This theoretical framework requires a substantially different way of conducting error investigations, since it includes factors such as organisational culture, management, cognition and emotions.
CREATING A REPORTING AND LEARNING CULTURE
The first, most important – and probably the most difficult – development is to create an open, non-punitive culture in which people are willing to report mistakes and near misses and provide the basic data for the learning process: Creating such a cultural change is a major task. Individuals, understandably, fear that reports of lapses in their work may be used against them. It is a radical move to learn to celebrate errors as an occasion for learning. The organisation has to devise ways of rewarding people for their honesty.
‘The core of the new adverse event system will be reports made by [National Health Service] staff. The success will depend on creating an open culture within all NHS organisations where staff feel that they can draw attention to errors or mistakes (so that learning can take place) without fear of disciplinary action’ (Department of Health, 2001a : p. 27).

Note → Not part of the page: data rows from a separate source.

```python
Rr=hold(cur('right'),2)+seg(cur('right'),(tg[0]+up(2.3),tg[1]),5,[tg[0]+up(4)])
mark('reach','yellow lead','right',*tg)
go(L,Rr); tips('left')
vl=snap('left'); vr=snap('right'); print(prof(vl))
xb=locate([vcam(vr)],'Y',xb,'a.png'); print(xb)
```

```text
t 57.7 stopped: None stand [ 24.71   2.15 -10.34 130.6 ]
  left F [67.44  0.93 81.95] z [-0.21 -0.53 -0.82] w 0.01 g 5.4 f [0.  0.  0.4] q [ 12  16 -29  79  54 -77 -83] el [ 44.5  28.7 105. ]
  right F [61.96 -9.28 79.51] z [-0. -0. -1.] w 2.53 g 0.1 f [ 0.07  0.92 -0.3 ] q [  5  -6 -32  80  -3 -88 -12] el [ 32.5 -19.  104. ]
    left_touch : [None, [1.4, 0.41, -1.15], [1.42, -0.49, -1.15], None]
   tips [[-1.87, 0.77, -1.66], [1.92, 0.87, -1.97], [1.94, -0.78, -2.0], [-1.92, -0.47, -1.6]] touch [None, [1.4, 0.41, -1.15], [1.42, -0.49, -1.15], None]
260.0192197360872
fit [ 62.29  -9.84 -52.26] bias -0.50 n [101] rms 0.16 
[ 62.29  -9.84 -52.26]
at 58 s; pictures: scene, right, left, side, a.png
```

For the National Health Service, there is the additional problem that it cannot create a completely ‘no blame’ reporting system. Individuals still have legal responsibility for their professional actions and cannot be given immunity from legal action by service users. Work needs to be done to clarify the criteria for reports that can be guaranteed confidentiality. Mental health services also face the problem of dealing with the intense public anxiety about violent patients. The mandatory inquiries after homicide were instigated as a response to this pressure. The new reporting system will need to be explained well to the public if it is not to be misinterpreted as a way of letting professionals avoid responsibility for poor practice.
CAUSES AND SOLUTIONS
In talking of a ‘true’ cause and identifying it as the focus for change, the National Patient Safety Agency misrepresents the story. Some causes may be ‘deeper’ than others in the system – embedded, for instance, in the organisational culture – but they are not ‘truer’. The adverse event arises from the interaction of numerous factors at all levels in the system; changing any one of them may significantly alter the causal interaction of the others and so reduce or increase the probability of error. Devising solutions will not follow automatically from identifying a root cause, but will take intellectual effort and be limited by political and economic factors.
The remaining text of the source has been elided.